= Deò-ghrèine =

Deò-ghrèine (/gd/) or Deò-grèine means 'ray of sunshine'; or Dérgreine as 'tear of sunshine'. It occurs in the following:

- Fionn mac Cumhaill's famous banner, also known as Deò-ghrèine Mhic Cumhail after him.
- Perhaps inspired by MacCumhail's banner, An Deò-gréine was also used as the name of a Scottish Gaelic magazine, the organ of An Comunn Gàidhealach, first produced in 1905, later being retitled An Gàidheal. Its editors included Malcolm Macfarlane (1905–6) and Rev. Malcolm MacLennan (1906–8), best known for his dictionary.
- In James MacPherson’s Ossianic stories, based on Gaelic mythology, but with his own additions, it was also used for "the daughter of Cairbre, and wife of that Cruthgheal who was slain in battle by Swaran, king of Scandinavia, (Lochlann)". Some say that this character originally represented a daughter of the sun, something common in various mythologies. She was held captive in the Land of the Big Women, freed by Cailleach (disguised as a fox) and Brian. This version is possibly also spelled Der Greine or Dia Griene. The story of Dia Greine, the Caillaleach and Brian is also mentioned in The Encyclopedia of Celtic Mythology and Folklore By Patricia Monaghan.

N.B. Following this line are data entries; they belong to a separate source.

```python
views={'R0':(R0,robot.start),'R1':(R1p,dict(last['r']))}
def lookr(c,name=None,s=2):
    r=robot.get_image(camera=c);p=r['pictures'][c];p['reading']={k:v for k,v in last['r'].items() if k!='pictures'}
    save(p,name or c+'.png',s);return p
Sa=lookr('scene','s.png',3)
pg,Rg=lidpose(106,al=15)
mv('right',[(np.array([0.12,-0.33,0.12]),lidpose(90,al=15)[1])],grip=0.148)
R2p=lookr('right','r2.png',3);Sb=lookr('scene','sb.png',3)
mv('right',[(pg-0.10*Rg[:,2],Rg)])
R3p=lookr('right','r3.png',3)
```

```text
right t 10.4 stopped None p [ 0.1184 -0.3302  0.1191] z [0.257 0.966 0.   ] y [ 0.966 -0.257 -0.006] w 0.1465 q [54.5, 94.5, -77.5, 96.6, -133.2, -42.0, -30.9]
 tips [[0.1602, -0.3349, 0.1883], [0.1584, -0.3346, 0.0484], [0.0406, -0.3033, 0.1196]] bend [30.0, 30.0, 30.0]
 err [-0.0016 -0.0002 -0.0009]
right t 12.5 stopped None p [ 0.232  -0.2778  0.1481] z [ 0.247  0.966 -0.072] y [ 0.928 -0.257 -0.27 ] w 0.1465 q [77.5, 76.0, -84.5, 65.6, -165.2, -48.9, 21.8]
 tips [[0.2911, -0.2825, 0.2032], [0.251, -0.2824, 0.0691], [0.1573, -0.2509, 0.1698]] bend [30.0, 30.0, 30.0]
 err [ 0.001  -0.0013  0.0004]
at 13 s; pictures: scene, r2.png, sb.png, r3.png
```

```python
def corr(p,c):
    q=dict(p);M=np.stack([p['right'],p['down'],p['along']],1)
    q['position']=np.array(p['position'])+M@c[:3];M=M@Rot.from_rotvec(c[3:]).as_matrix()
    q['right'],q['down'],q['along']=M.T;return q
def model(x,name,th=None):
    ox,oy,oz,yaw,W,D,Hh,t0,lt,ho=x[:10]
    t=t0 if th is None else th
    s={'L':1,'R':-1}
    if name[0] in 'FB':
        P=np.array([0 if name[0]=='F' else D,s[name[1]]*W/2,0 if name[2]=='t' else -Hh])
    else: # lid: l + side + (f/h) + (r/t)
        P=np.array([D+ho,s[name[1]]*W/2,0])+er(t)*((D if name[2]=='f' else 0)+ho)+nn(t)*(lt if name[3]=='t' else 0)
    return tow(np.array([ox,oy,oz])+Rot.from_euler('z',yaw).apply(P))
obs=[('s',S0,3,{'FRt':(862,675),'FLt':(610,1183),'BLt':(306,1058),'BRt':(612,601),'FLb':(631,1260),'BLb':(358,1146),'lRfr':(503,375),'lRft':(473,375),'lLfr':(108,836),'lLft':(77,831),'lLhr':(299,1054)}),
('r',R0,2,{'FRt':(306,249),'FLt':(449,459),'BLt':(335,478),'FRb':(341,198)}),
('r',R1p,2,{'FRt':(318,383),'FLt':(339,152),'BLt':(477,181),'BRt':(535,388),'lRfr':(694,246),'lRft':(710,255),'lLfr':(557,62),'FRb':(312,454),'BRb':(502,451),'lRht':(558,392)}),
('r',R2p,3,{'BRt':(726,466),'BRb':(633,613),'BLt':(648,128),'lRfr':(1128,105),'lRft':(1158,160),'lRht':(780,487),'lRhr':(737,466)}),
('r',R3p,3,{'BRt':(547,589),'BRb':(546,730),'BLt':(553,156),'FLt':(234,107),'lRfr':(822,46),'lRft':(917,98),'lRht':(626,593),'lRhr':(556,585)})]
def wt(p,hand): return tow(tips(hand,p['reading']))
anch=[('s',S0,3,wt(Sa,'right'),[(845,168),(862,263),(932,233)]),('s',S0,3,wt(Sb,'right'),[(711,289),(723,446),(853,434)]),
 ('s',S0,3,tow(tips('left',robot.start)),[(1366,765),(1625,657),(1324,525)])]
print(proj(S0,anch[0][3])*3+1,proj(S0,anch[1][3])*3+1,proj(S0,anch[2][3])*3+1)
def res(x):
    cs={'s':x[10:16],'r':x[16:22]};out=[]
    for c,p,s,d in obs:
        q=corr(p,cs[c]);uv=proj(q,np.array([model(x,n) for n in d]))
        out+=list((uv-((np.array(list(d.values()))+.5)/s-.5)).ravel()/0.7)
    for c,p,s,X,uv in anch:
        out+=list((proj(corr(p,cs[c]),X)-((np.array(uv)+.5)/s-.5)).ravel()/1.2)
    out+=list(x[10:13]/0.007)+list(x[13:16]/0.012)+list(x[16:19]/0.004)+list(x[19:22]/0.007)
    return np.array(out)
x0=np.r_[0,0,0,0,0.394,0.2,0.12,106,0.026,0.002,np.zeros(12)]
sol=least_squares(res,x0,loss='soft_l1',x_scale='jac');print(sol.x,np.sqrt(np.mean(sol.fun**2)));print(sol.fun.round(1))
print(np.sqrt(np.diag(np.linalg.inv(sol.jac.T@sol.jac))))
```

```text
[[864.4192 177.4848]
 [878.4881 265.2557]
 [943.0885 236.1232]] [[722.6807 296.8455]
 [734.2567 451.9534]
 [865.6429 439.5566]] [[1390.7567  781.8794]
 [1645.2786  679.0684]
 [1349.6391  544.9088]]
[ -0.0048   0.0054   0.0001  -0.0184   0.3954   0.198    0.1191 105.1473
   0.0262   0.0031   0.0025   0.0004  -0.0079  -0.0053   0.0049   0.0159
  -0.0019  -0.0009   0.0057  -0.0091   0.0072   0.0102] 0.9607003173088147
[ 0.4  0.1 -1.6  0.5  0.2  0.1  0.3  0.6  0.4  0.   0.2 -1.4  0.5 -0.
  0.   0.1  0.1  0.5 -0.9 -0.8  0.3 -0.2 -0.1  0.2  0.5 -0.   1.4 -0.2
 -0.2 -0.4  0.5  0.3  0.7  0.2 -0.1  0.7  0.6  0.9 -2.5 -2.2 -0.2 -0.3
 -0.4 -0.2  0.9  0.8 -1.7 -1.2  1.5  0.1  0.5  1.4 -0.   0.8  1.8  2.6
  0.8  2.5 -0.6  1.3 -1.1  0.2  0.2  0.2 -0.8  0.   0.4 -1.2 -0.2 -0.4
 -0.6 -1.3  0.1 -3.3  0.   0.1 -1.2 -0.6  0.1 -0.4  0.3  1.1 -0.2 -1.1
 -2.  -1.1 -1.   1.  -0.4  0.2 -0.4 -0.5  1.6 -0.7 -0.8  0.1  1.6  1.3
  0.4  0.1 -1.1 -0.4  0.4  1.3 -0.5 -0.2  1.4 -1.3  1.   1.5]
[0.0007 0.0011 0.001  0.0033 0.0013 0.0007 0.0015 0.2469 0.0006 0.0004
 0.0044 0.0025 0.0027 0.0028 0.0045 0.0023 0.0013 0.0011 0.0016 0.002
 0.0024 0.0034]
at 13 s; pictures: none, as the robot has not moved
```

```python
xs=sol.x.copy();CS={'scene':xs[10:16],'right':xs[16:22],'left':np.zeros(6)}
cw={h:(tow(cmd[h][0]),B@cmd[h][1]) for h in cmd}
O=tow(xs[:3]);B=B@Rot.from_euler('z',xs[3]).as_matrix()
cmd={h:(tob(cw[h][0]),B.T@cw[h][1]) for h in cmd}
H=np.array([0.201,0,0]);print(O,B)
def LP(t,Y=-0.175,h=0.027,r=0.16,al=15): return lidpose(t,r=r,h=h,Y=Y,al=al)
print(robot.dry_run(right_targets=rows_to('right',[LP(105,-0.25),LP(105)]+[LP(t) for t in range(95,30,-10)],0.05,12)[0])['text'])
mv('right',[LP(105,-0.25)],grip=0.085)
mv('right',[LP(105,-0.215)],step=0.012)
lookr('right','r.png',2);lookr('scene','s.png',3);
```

- Another Dérgreine (in Irish Legend) sleeps with Laegaibe Mac Crimthann during his visit to Fairyland, story in The Book of Leinster. There is a variation of this legend where she was the daughter of a king, given to the hero Laoghaire Mac Crimthann as a reward for his service to her father in killing the fierce Fianna warrior Goll mac Morna mentioned in The Encyclopedia of Celtic Mythology and Folklore By Patricia Monaghan.